Nel quotidiano faccio entrare  il mondo e nel mondo faccio entrare il mio quotidiano; come dire, stiamo dentro case che hanno sempre la porta aperta e nello stesso tempo  sono ben barricate a chi volesse penetrarvi solo come intruso  e nullafacente.

Io non lo so perchè  ad ognuno di noi capitino certe cose e non altre; nessuno lo può sapere, e non serve cercare delle risposte a questioni che rimarranno sempre misteriose.

So solo che gli eventi vanno controllati affinchè non siano essi a controllare noi; per dominarli non serve  trasformarsi in robot meccanici e insensibili; a volte occorre al contrario tirare fuori tutta la nostra umanità e capacità sensibile, purchè sia autentica e disinteressata.

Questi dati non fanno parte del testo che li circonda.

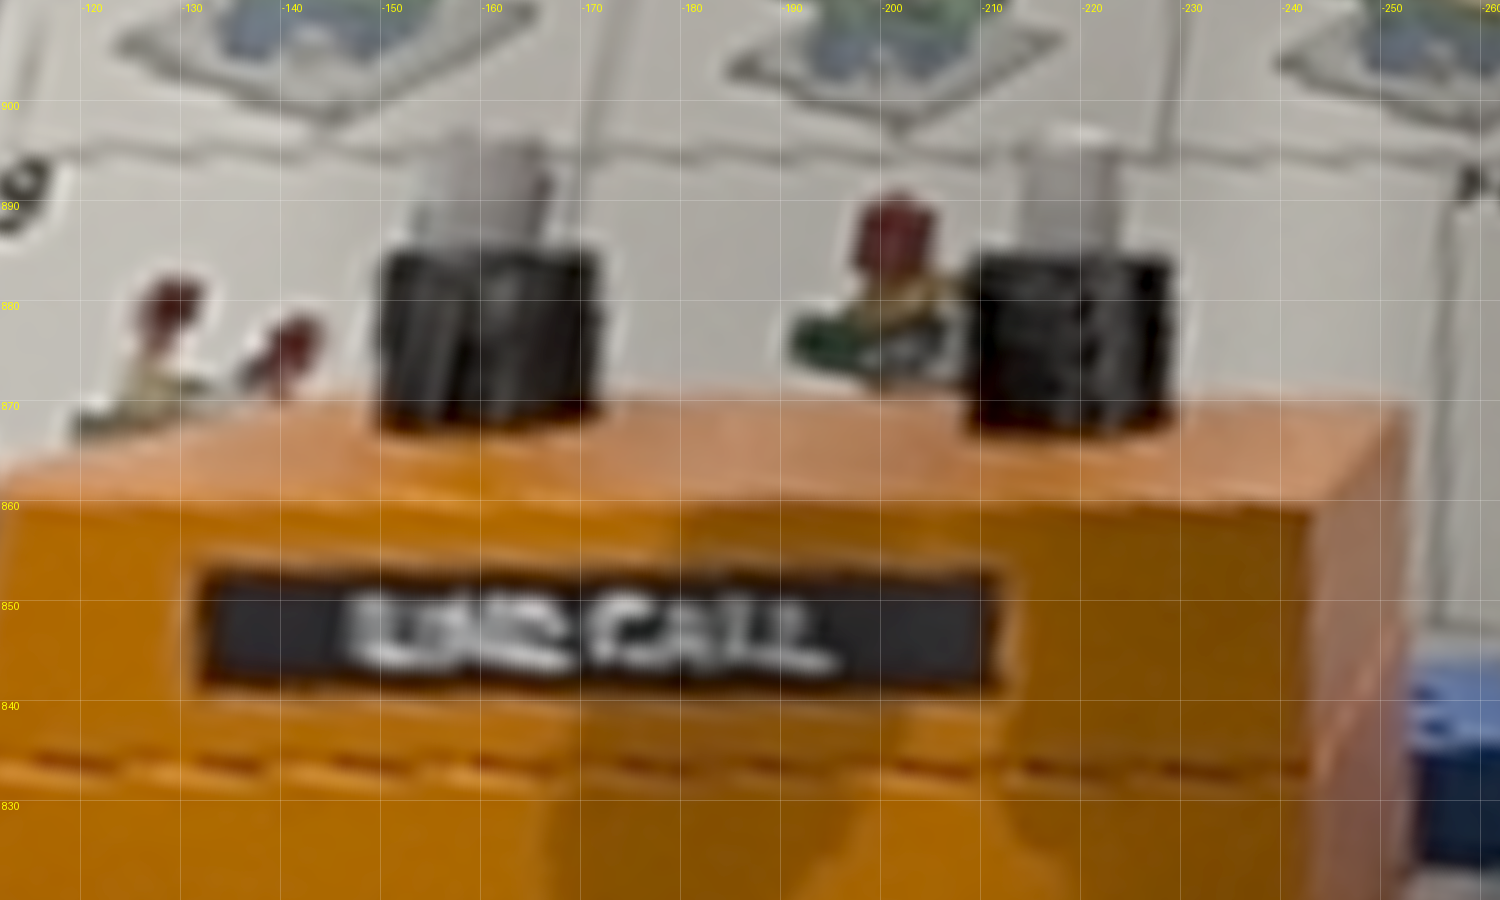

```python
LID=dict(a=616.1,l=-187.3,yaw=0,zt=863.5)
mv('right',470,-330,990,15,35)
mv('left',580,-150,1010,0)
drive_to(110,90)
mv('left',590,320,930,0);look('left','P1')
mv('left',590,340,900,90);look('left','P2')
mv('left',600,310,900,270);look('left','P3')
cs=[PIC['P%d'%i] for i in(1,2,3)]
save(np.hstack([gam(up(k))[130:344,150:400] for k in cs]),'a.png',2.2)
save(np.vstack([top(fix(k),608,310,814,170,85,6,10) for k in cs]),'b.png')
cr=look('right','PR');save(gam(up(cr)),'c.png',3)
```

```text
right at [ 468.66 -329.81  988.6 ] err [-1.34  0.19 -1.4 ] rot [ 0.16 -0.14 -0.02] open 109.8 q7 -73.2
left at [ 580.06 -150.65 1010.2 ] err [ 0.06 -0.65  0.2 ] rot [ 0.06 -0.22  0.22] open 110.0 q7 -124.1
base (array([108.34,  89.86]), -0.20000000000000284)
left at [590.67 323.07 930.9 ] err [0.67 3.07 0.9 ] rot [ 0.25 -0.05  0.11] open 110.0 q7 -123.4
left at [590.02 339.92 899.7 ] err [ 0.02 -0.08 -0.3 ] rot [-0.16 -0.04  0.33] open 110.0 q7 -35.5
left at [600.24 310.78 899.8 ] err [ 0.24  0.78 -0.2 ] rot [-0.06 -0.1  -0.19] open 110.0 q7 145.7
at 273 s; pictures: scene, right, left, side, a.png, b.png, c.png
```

Quando ho fallito, e mi è ovviamente capitato più di una volta, è stato sempre dovuto al fatto che mi sono fatta travolgere dagli eventi; ho giocato (ho dovuto giocare)  in quelle circostanze un ruolo costretto  e non libero e liberante.

Bene;  dalle sconfitte si può imparare molto.

E non bisogna mai  arrendersi all’ingiustizia perché  il tempo lavora a favore  degli uomini giusti.